Scientists from Harvard Medical School for first time have encoded a small movie clip in the DNA of living bacterial cells and then played it back.
They had used the CRISPR gene-editing technique to encode and retrieve reconstructed frames of a classic 1870s racehorse in motion sequence of photos into the genome of common gut bacteria E. coli.
Scientists have found out that despite the genetic modification, the bacteria thrived and multiplied. The film stored in the DNA of bacteria was also well preserved and was intact even in new generation of bacteria.
How DNA store information?
The information in the DNA is stored in strings i.e. in the form four-letter DNA code. It is basically sequences of four building blocks (nuclear strands) abbreviated as A (Adenine), C (Cytosine), T (Thymine) and G (Guanine) found in DNA molecule. Specific sequences of these blocks give the body directions for creating particular proteins.
Basically digital devices store information in binary format (1s and 0s) i.e. in a two-letter code that produces strings of 1s and 0s. For ex. capital ‘A’ stored as 01000001 in binary format. In case of converting and storing digital information in DNA involves translating between the two sequences or codes of four building blocks. For ex. capital ‘A’ converted and stored as AATATG.

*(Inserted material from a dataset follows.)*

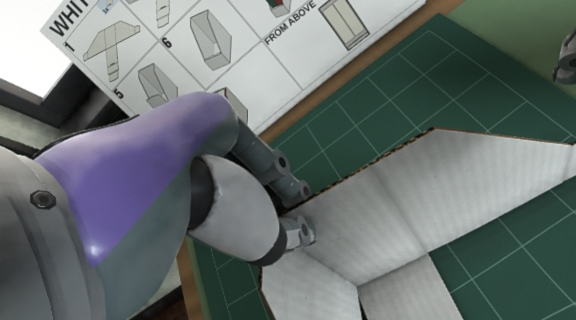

The DNA digital data storage technology uses artificial DNA made using oligonucleotide synthesis machines for storage and DNA sequencing machines for retrieval of stored data. Using this technology strings of DNA can be custom-made that can carry the new code, and store information that code contains.
DNA digital data storage technology has very long durability i.e. scientists can store digital information in DNA sequences for thousands of years. Information stored in DNA consumes very little space. However, making this technology practical and much cheaper using current technology is hugely expensive.
CRISPR gene-editing technique
CRISPR is short form of clustered regularly interspaced short palindromic repeats. It allows to selectively edit genome parts and replace them with new DNA stretches. Cas9 is an enzyme that can edit DNA, allowing the alteration of genetic patterns by genome modification. CRISPR is a collection of DNA sequences that direct Cas9 where to cut and paste. CRISPR-Cas9 technology has the potential to revolutionise the treatment of blood diseases, tumours and other genetic diseases.